SummaryWe conducted a double blind, randomised, placebo-controlled, crossover study evaluating the effects of halving inhaled steroid dosage plus salmeterol, or salmeterol and tiotropium. Eighteen life-long non-smoking severe asthmatics [mean FEV1 1.49 l (51%)] were run-in for 4 weeks on HFA-fluticasone propionate 1000 μg daily, and were subsequently randomised to 4 weeks of either (a) HFA-fluticasone propionate 500 μg BD/salmeterol 100 μg BD/HFA-tiotropium bromide18 μg od; or (b) fluticasone propionate 500 μg BD/salmeterol 100 μg BD matched placebo. Measurements of spirometry and body plethysmography were made.

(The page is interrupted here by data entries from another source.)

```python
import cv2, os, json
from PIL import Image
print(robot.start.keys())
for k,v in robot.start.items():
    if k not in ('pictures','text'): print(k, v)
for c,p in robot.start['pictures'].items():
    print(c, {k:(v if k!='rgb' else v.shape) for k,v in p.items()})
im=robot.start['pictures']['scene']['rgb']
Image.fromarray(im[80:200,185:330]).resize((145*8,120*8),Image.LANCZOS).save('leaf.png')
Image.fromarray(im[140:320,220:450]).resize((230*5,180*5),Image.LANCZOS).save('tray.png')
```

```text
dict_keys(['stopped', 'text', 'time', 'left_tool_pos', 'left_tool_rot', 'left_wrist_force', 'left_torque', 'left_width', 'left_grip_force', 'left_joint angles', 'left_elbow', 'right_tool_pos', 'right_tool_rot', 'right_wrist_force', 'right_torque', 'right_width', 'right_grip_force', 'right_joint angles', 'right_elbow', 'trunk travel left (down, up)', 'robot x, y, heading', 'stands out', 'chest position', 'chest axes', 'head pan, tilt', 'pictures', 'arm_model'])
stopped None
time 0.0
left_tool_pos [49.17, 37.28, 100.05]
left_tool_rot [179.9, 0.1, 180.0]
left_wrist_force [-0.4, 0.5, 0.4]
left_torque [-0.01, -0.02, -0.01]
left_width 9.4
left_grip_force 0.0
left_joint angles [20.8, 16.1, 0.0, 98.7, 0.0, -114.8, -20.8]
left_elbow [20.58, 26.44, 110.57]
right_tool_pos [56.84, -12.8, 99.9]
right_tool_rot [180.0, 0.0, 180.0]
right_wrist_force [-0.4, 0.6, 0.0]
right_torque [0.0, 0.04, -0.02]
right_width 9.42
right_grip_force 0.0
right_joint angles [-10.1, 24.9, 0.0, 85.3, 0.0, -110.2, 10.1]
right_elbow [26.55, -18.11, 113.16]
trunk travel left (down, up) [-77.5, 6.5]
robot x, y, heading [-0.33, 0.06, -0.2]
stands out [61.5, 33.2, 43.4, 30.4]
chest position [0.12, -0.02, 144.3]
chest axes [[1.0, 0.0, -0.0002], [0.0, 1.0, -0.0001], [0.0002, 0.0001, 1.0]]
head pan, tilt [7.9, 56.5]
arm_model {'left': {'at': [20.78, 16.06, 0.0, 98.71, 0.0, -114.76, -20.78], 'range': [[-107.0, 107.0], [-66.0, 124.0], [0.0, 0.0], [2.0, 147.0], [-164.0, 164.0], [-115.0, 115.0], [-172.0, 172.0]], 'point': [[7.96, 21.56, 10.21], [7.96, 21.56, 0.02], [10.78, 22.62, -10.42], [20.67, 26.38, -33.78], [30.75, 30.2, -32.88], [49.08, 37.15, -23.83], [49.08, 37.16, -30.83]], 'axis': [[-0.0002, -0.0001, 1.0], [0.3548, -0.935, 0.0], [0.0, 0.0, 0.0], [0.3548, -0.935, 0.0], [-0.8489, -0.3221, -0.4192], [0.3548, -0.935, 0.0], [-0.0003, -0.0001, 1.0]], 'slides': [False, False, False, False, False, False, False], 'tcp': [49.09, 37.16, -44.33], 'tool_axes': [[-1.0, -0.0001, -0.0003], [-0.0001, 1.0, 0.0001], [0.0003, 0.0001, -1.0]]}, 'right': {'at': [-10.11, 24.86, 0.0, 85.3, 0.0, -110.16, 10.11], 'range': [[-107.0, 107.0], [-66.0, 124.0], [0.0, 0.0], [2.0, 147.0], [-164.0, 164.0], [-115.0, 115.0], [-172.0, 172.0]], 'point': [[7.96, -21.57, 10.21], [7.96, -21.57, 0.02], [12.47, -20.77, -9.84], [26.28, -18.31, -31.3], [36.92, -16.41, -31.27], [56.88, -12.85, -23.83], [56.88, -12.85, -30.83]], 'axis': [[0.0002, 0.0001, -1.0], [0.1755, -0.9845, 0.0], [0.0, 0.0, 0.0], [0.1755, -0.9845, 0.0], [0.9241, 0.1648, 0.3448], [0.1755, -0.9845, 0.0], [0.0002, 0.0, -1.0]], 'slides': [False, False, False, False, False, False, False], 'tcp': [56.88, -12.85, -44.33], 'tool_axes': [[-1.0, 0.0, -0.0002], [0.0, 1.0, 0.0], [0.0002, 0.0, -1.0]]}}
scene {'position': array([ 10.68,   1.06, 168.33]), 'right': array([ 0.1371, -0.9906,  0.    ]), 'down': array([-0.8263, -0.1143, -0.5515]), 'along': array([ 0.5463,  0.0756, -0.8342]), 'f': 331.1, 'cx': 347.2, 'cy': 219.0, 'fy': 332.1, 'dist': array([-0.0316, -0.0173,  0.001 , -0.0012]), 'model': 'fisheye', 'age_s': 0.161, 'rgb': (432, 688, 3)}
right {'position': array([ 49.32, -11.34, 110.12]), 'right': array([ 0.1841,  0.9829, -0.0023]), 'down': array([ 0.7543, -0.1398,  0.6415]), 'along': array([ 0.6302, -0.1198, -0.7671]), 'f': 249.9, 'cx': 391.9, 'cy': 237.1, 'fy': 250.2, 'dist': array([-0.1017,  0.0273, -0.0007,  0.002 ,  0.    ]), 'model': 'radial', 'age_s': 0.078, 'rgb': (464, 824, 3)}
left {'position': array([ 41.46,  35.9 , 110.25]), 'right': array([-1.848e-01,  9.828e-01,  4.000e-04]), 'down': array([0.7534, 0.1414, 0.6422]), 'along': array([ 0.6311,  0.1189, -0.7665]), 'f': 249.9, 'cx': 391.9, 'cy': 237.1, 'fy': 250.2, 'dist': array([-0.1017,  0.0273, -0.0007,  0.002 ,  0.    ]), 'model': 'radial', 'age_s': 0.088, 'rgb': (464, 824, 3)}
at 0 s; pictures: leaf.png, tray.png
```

Adding salmeterol to half the dose of fluticasone led to a mean improvement (95% CI) vs. baseline in morning PEF of 41.5 (14.0–69.0) l/min [p<0.05]; and RAW of 0.98 (0.14–1.8) cm H2O/l/s [p<0.05]. Adding salmeterol/tiotropium produced similar improvements in PEF and RAW, but also improved FEV1 by 0.17 (0.01–0.32) l [p<0.05]; FVC 0.24 (0.05–0.43) l [p<0.05] and reduced exhaled NO by 2.86 (0.12–5.6) ppb [p<0.05]. RV and TLC were not altered by either treatment; there were no significant changes in symptoms or quality of life compared with baseline. Addition of salmeterol/tiotropium to half the dose of fluticasone afforded small, but significant improvements in pulmonary function. These effects were not associated with commensurate changes in subjective symptoms or quality of life.